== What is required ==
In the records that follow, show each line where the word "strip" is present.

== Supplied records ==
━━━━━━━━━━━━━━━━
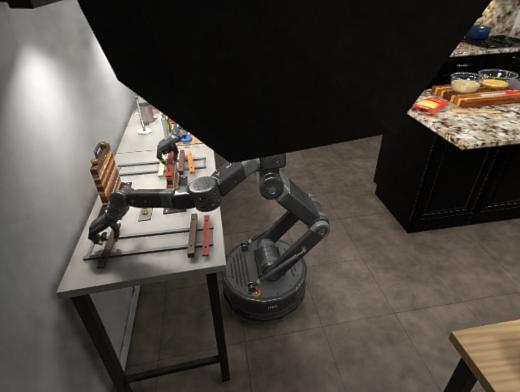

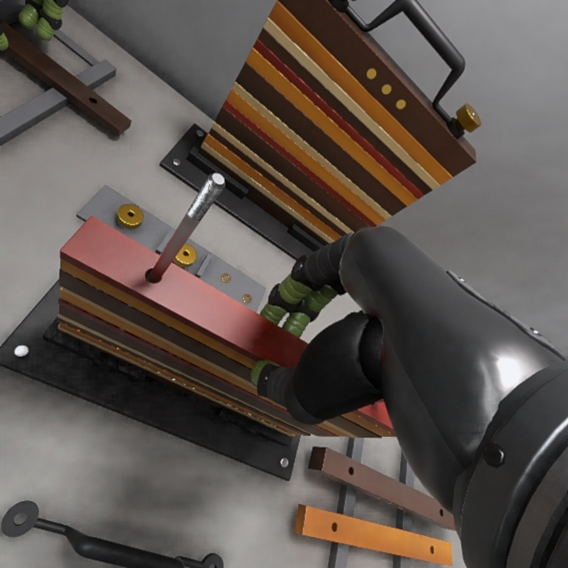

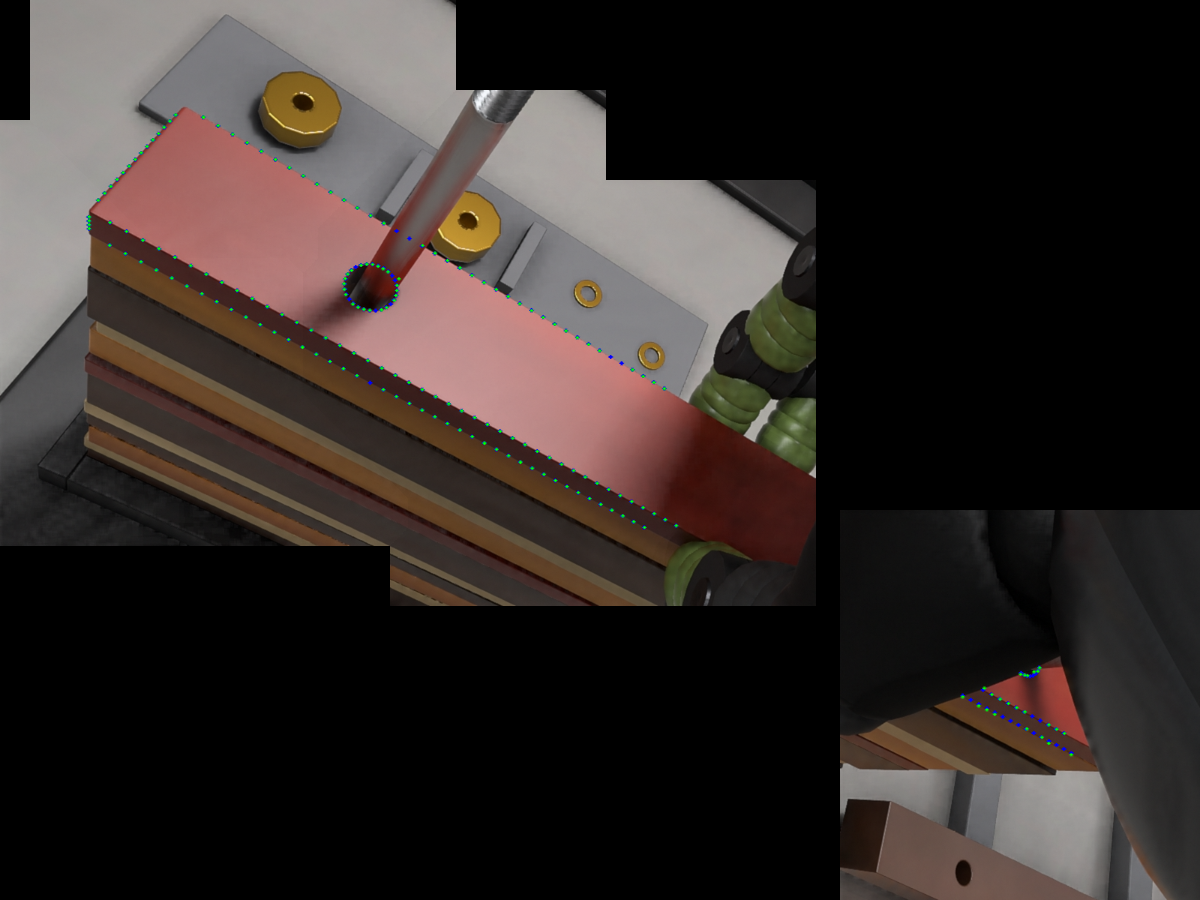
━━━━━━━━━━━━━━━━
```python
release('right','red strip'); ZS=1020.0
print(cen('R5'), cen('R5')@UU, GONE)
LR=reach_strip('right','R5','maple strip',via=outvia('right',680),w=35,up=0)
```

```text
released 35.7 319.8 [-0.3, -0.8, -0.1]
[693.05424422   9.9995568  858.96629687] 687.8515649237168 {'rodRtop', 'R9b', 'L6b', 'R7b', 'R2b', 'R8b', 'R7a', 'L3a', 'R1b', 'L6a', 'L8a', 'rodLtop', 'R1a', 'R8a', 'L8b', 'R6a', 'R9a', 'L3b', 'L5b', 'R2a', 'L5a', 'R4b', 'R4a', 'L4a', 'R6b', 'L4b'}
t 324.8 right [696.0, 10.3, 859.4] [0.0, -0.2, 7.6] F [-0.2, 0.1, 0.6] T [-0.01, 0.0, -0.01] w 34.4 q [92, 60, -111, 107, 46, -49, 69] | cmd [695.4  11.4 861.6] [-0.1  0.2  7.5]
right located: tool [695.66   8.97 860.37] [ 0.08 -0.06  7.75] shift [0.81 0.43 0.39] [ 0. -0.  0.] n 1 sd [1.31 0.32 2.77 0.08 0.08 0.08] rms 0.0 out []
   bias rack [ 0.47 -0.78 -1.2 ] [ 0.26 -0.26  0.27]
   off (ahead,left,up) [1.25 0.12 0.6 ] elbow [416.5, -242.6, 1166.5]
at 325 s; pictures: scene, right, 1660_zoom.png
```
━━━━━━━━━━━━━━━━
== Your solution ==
release('right','red strip'); ZS=1020.0
LR=reach_strip('right','R5','maple strip',via=outvia('right',680),w=35,up=0)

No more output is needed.